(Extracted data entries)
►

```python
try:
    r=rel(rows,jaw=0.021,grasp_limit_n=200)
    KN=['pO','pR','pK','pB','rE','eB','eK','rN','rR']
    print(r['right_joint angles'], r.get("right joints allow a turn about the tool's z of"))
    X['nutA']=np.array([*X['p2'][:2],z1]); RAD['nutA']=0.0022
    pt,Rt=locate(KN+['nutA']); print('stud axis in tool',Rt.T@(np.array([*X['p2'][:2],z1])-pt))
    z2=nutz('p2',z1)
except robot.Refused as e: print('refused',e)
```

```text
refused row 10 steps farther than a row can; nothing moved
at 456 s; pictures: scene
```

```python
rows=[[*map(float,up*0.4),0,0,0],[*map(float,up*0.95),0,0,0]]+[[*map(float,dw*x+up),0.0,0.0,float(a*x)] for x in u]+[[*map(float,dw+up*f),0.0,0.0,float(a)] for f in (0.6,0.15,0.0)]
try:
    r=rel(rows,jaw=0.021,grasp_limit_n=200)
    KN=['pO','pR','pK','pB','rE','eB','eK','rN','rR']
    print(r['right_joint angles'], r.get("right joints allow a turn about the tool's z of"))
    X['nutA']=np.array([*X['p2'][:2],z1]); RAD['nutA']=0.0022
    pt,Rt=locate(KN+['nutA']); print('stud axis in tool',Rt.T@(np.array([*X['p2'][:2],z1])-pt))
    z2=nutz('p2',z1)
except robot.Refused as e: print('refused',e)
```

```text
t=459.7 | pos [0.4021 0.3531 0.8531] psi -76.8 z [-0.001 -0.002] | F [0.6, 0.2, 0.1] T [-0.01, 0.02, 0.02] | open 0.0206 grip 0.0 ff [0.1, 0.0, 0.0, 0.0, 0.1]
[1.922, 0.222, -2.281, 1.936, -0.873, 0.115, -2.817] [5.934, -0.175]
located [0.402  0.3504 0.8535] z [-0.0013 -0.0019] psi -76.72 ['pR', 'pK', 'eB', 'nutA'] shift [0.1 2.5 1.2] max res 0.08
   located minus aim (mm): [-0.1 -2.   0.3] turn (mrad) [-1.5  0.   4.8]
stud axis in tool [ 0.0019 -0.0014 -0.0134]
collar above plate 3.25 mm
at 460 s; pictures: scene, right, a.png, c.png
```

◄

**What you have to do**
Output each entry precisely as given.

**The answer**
```python
try:
    r=rel(rows,jaw=0.021,grasp_limit_n=200)
    KN=['pO','pR','pK','pB','rE','eB','eK','rN','rR']
    print(r['right_joint angles'], r.get("right joints allow a turn about the tool's z of"))
    X['nutA']=np.array([*X['p2'][:2],z1]); RAD['nutA']=0.0022
    pt,Rt=locate(KN+['nutA']); print('stud axis in tool',Rt.T@(np.array([*X['p2'][:2],z1])-pt))
    z2=nutz('p2',z1)
except robot.Refused as e: print('refused',e)
```

```text
refused row 10 steps farther than a row can; nothing moved
at 456 s; pictures: scene
```

```python
rows=[[*map(float,up*0.4),0,0,0],[*map(float,up*0.95),0,0,0]]+[[*map(float,dw*x+up),0.0,0.0,float(a*x)] for x in u]+[[*map(float,dw+up*f),0.0,0.0,float(a)] for f in (0.6,0.15,0.0)]
try:
    r=rel(rows,jaw=0.021,grasp_limit_n=200)
    KN=['pO','pR','pK','pB','rE','eB','eK','rN','rR']
    print(r['right_joint angles'], r.get("right joints allow a turn about the tool's z of"))
    X['nutA']=np.array([*X['p2'][:2],z1]); RAD['nutA']=0.0022
    pt,Rt=locate(KN+['nutA']); print('stud axis in tool',Rt.T@(np.array([*X['p2'][:2],z1])-pt))
    z2=nutz('p2',z1)
except robot.Refused as e: print('refused',e)
```

```text
t=459.7 | pos [0.4021 0.3531 0.8531] psi -76.8 z [-0.001 -0.002] | F [0.6, 0.2, 0.1] T [-0.01, 0.02, 0.02] | open 0.0206 grip 0.0 ff [0.1, 0.0, 0.0, 0.0, 0.1]
[1.922, 0.222, -2.281, 1.936, -0.873, 0.115, -2.817] [5.934, -0.175]
located [0.402  0.3504 0.8535] z [-0.0013 -0.0019] psi -76.72 ['pR', 'pK', 'eB', 'nutA'] shift [0.1 2.5 1.2] max res 0.08
   located minus aim (mm): [-0.1 -2.   0.3] turn (mrad) [-1.5  0.   4.8]
stud axis in tool [ 0.0019 -0.0014 -0.0134]
collar above plate 3.25 mm
at 460 s; pictures: scene, right, a.png, c.png
```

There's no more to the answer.